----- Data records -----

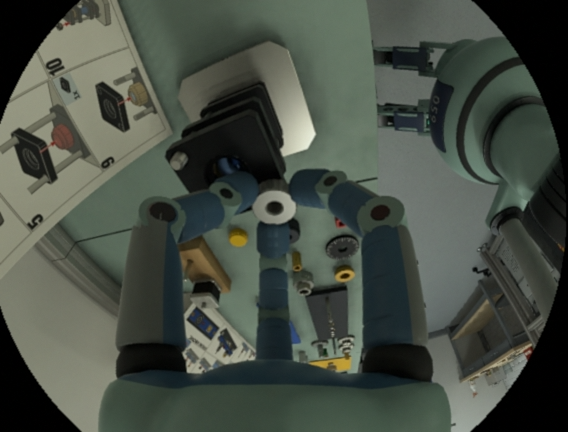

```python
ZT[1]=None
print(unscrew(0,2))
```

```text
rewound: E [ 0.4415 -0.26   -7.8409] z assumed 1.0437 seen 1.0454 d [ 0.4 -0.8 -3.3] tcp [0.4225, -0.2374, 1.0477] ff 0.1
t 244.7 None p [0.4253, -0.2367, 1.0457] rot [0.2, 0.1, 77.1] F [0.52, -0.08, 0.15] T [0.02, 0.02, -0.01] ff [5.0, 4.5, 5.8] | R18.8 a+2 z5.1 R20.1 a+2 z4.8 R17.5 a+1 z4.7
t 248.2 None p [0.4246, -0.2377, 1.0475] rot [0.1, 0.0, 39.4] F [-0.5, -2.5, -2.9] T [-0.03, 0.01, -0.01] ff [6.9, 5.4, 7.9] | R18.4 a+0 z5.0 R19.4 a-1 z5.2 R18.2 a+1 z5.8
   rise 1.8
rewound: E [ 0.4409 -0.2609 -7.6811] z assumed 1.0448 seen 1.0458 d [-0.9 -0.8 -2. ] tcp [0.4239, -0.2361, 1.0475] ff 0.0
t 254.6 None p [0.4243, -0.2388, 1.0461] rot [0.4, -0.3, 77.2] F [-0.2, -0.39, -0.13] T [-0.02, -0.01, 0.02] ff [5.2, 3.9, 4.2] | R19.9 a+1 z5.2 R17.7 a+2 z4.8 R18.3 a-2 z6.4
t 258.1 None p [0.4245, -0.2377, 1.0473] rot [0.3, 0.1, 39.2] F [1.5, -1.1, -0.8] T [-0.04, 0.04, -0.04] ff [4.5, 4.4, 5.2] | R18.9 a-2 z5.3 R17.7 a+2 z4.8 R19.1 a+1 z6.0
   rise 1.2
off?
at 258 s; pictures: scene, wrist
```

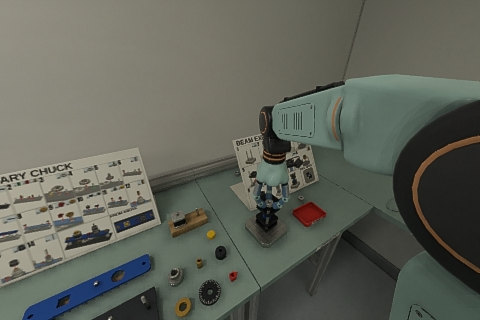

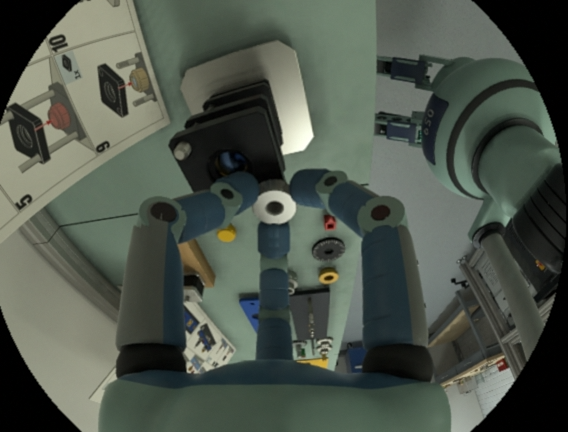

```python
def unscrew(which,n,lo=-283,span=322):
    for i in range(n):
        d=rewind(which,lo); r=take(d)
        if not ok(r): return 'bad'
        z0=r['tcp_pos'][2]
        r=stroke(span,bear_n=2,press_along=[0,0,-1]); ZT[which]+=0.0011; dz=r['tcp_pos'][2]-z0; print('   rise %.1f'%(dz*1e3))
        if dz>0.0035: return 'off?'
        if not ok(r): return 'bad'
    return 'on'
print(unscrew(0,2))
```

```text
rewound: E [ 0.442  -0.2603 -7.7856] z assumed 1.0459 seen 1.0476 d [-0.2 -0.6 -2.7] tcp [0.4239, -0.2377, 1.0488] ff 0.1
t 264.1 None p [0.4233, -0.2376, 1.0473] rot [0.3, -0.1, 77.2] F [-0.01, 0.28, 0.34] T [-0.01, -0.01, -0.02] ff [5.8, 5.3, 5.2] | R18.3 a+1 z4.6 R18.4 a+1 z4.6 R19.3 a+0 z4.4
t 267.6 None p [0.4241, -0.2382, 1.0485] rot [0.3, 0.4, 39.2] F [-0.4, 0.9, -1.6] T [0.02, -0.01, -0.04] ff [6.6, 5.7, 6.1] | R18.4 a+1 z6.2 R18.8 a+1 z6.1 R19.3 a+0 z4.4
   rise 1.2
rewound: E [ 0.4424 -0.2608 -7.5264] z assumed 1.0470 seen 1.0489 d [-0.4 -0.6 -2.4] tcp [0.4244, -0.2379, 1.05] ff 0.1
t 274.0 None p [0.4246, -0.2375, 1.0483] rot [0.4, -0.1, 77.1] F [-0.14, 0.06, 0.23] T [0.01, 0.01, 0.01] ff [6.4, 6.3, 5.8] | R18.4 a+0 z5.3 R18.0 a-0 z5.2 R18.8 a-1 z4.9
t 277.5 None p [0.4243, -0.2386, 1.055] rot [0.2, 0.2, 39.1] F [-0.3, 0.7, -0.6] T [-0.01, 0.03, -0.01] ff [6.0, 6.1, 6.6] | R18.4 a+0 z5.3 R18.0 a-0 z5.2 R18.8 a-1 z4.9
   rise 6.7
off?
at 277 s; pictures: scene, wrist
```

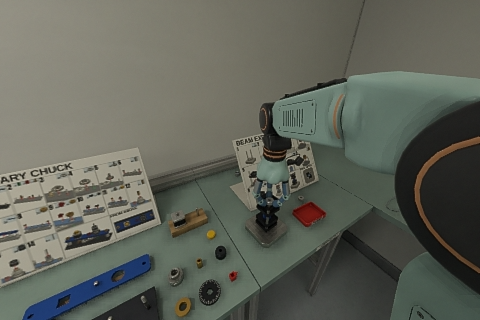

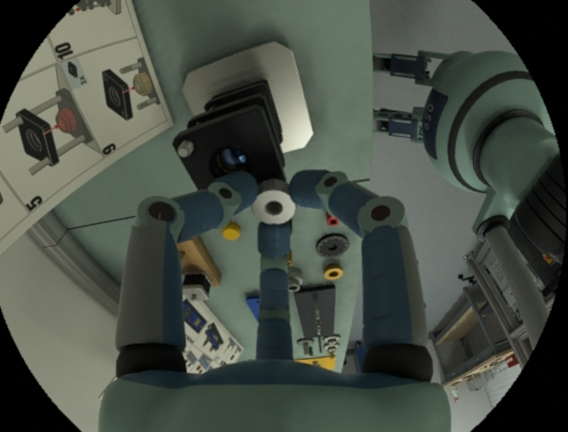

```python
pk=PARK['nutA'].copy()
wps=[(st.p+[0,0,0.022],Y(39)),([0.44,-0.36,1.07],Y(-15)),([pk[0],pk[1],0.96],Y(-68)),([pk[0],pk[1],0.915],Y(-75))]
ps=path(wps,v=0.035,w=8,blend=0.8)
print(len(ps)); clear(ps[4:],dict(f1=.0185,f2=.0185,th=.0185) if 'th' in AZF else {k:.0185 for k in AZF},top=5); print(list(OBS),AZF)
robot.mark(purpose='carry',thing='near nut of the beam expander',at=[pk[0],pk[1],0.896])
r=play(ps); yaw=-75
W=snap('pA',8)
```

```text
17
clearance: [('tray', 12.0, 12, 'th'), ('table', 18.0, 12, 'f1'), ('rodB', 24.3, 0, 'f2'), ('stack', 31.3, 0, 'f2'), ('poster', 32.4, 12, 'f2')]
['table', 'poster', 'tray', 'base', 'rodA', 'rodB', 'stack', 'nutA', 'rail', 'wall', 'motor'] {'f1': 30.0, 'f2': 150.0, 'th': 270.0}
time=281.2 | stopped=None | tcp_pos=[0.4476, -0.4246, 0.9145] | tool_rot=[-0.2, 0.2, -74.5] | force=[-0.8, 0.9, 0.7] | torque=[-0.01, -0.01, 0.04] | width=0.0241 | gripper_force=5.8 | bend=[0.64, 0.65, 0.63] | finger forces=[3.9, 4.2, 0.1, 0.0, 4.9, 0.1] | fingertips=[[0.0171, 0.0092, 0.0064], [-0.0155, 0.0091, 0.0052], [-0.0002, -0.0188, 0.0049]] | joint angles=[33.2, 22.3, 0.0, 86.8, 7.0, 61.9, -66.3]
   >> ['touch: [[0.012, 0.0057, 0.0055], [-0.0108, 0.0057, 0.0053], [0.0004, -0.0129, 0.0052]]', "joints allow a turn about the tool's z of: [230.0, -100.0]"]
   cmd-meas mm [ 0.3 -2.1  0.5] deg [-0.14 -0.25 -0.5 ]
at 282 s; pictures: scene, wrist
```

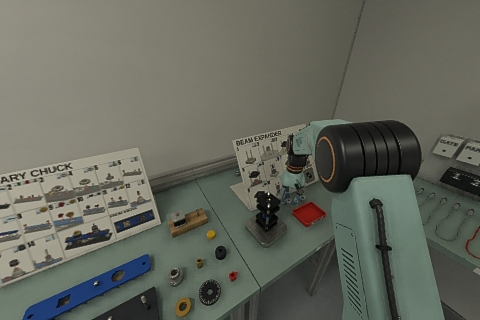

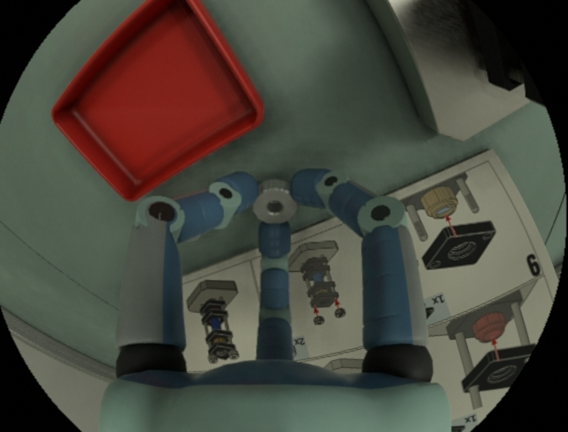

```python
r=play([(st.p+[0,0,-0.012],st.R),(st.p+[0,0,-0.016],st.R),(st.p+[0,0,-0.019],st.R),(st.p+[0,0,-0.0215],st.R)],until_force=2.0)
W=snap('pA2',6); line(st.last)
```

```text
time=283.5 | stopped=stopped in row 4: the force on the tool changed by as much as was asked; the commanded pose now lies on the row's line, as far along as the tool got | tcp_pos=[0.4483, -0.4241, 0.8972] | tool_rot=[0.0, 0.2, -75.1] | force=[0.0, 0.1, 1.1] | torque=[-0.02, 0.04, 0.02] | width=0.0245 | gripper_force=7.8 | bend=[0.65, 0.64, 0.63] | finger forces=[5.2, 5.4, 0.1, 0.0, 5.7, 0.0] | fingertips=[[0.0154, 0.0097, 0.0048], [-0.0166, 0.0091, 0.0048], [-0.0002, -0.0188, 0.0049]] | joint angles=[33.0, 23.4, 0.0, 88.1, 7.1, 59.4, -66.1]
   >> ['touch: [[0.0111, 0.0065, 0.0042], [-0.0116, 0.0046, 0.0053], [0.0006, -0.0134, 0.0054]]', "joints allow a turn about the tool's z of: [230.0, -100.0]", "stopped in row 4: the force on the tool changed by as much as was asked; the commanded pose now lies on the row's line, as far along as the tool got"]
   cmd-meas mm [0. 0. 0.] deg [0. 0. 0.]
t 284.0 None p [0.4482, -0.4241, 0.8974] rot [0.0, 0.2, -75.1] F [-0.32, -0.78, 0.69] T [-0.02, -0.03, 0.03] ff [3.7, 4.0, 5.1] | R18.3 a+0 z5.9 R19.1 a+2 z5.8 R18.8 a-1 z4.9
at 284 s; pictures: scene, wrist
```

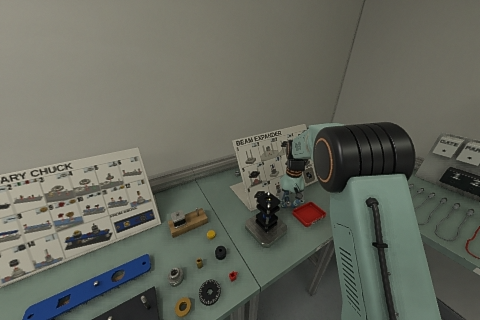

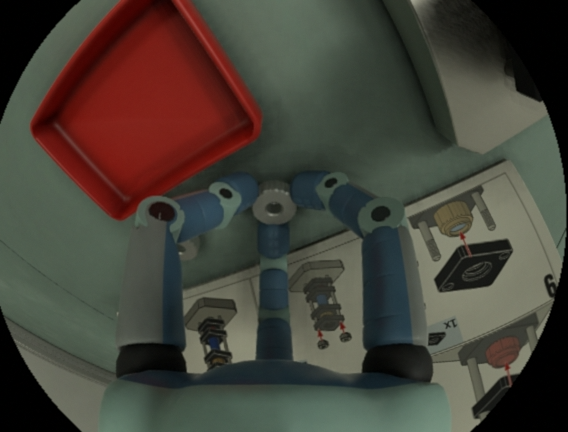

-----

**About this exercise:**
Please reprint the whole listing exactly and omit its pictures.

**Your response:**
```python
ZT[1]=None
print(unscrew(0,2))
```

```text
rewound: E [ 0.4415 -0.26   -7.8409] z assumed 1.0437 seen 1.0454 d [ 0.4 -0.8 -3.3] tcp [0.4225, -0.2374, 1.0477] ff 0.1
t 244.7 None p [0.4253, -0.2367, 1.0457] rot [0.2, 0.1, 77.1] F [0.52, -0.08, 0.15] T [0.02, 0.02, -0.01] ff [5.0, 4.5, 5.8] | R18.8 a+2 z5.1 R20.1 a+2 z4.8 R17.5 a+1 z4.7
t 248.2 None p [0.4246, -0.2377, 1.0475] rot [0.1, 0.0, 39.4] F [-0.5, -2.5, -2.9] T [-0.03, 0.01, -0.01] ff [6.9, 5.4, 7.9] | R18.4 a+0 z5.0 R19.4 a-1 z5.2 R18.2 a+1 z5.8
   rise 1.8
rewound: E [ 0.4409 -0.2609 -7.6811] z assumed 1.0448 seen 1.0458 d [-0.9 -0.8 -2. ] tcp [0.4239, -0.2361, 1.0475] ff 0.0
t 254.6 None p [0.4243, -0.2388, 1.0461] rot [0.4, -0.3, 77.2] F [-0.2, -0.39, -0.13] T [-0.02, -0.01, 0.02] ff [5.2, 3.9, 4.2] | R19.9 a+1 z5.2 R17.7 a+2 z4.8 R18.3 a-2 z6.4
t 258.1 None p [0.4245, -0.2377, 1.0473] rot [0.3, 0.1, 39.2] F [1.5, -1.1, -0.8] T [-0.04, 0.04, -0.04] ff [4.5, 4.4, 5.2] | R18.9 a-2 z5.3 R17.7 a+2 z4.8 R19.1 a+1 z6.0
   rise 1.2
off?
at 258 s; pictures: scene, wrist
```



```python
def unscrew(which,n,lo=-283,span=322):
    for i in range(n):
        d=rewind(which,lo); r=take(d)
        if not ok(r): return 'bad'
        z0=r['tcp_pos'][2]
        r=stroke(span,bear_n=2,press_along=[0,0,-1]); ZT[which]+=0.0011; dz=r['tcp_pos'][2]-z0; print('   rise %.1f'%(dz*1e3))
        if dz>0.0035: return 'off?'
        if not ok(r): return 'bad'
    return 'on'
print(unscrew(0,2))
```

```text
rewound: E [ 0.442  -0.2603 -7.7856] z assumed 1.0459 seen 1.0476 d [-0.2 -0.6 -2.7] tcp [0.4239, -0.2377, 1.0488] ff 0.1
t 264.1 None p [0.4233, -0.2376, 1.0473] rot [0.3, -0.1, 77.2] F [-0.01, 0.28, 0.34] T [-0.01, -0.01, -0.02] ff [5.8, 5.3, 5.2] | R18.3 a+1 z4.6 R18.4 a+1 z4.6 R19.3 a+0 z4.4
t 267.6 None p [0.4241, -0.2382, 1.0485] rot [0.3, 0.4, 39.2] F [-0.4, 0.9, -1.6] T [0.02, -0.01, -0.04] ff [6.6, 5.7, 6.1] | R18.4 a+1 z6.2 R18.8 a+1 z6.1 R19.3 a+0 z4.4
   rise 1.2
rewound: E [ 0.4424 -0.2608 -7.5264] z assumed 1.0470 seen 1.0489 d [-0.4 -0.6 -2.4] tcp [0.4244, -0.2379, 1.05] ff 0.1
t 274.0 None p [0.4246, -0.2375, 1.0483] rot [0.4, -0.1, 77.1] F [-0.14, 0.06, 0.23] T [0.01, 0.01, 0.01] ff [6.4, 6.3, 5.8] | R18.4 a+0 z5.3 R18.0 a-0 z5.2 R18.8 a-1 z4.9
t 277.5 None p [0.4243, -0.2386, 1.055] rot [0.2, 0.2, 39.1] F [-0.3, 0.7, -0.6] T [-0.01, 0.03, -0.01] ff [6.0, 6.1, 6.6] | R18.4 a+0 z5.3 R18.0 a-0 z5.2 R18.8 a-1 z4.9
   rise 6.7
off?
at 277 s; pictures: scene, wrist
```



```python
pk=PARK['nutA'].copy()
wps=[(st.p+[0,0,0.022],Y(39)),([0.44,-0.36,1.07],Y(-15)),([pk[0],pk[1],0.96],Y(-68)),([pk[0],pk[1],0.915],Y(-75))]
ps=path(wps,v=0.035,w=8,blend=0.8)
print(len(ps)); clear(ps[4:],dict(f1=.0185,f2=.0185,th=.0185) if 'th' in AZF else {k:.0185 for k in AZF},top=5); print(list(OBS),AZF)
robot.mark(purpose='carry',thing='near nut of the beam expander',at=[pk[0],pk[1],0.896])
r=play(ps); yaw=-75
W=snap('pA',8)
```

```text
17
clearance: [('tray', 12.0, 12, 'th'), ('table', 18.0, 12, 'f1'), ('rodB', 24.3, 0, 'f2'), ('stack', 31.3, 0, 'f2'), ('poster', 32.4, 12, 'f2')]
['table', 'poster', 'tray', 'base', 'rodA', 'rodB', 'stack', 'nutA', 'rail', 'wall', 'motor'] {'f1': 30.0, 'f2': 150.0, 'th': 270.0}
time=281.2 | stopped=None | tcp_pos=[0.4476, -0.4246, 0.9145] | tool_rot=[-0.2, 0.2, -74.5] | force=[-0.8, 0.9, 0.7] | torque=[-0.01, -0.01, 0.04] | width=0.0241 | gripper_force=5.8 | bend=[0.64, 0.65, 0.63] | finger forces=[3.9, 4.2, 0.1, 0.0, 4.9, 0.1] | fingertips=[[0.0171, 0.0092, 0.0064], [-0.0155, 0.0091, 0.0052], [-0.0002, -0.0188, 0.0049]] | joint angles=[33.2, 22.3, 0.0, 86.8, 7.0, 61.9, -66.3]
   >> ['touch: [[0.012, 0.0057, 0.0055], [-0.0108, 0.0057, 0.0053], [0.0004, -0.0129, 0.0052]]', "joints allow a turn about the tool's z of: [230.0, -100.0]"]
   cmd-meas mm [ 0.3 -2.1  0.5] deg [-0.14 -0.25 -0.5 ]
at 282 s; pictures: scene, wrist
```



```python
r=play([(st.p+[0,0,-0.012],st.R),(st.p+[0,0,-0.016],st.R),(st.p+[0,0,-0.019],st.R),(st.p+[0,0,-0.0215],st.R)],until_force=2.0)
W=snap('pA2',6); line(st.last)
```

```text
time=283.5 | stopped=stopped in row 4: the force on the tool changed by as much as was asked; the commanded pose now lies on the row's line, as far along as the tool got | tcp_pos=[0.4483, -0.4241, 0.8972] | tool_rot=[0.0, 0.2, -75.1] | force=[0.0, 0.1, 1.1] | torque=[-0.02, 0.04, 0.02] | width=0.0245 | gripper_force=7.8 | bend=[0.65, 0.64, 0.63] | finger forces=[5.2, 5.4, 0.1, 0.0, 5.7, 0.0] | fingertips=[[0.0154, 0.0097, 0.0048], [-0.0166, 0.0091, 0.0048], [-0.0002, -0.0188, 0.0049]] | joint angles=[33.0, 23.4, 0.0, 88.1, 7.1, 59.4, -66.1]
   >> ['touch: [[0.0111, 0.0065, 0.0042], [-0.0116, 0.0046, 0.0053], [0.0006, -0.0134, 0.0054]]', "joints allow a turn about the tool's z of: [230.0, -100.0]", "stopped in row 4: the force on the tool changed by as much as was asked; the commanded pose now lies on the row's line, as far along as the tool got"]
   cmd-meas mm [0. 0. 0.] deg [0. 0. 0.]
t 284.0 None p [0.4482, -0.4241, 0.8974] rot [0.0, 0.2, -75.1] F [-0.32, -0.78, 0.69] T [-0.02, -0.03, 0.03] ff [3.7, 4.0, 5.1] | R18.3 a+0 z5.9 R19.1 a+2 z5.8 R18.8 a-1 z4.9
at 284 s; pictures: scene, wrist
```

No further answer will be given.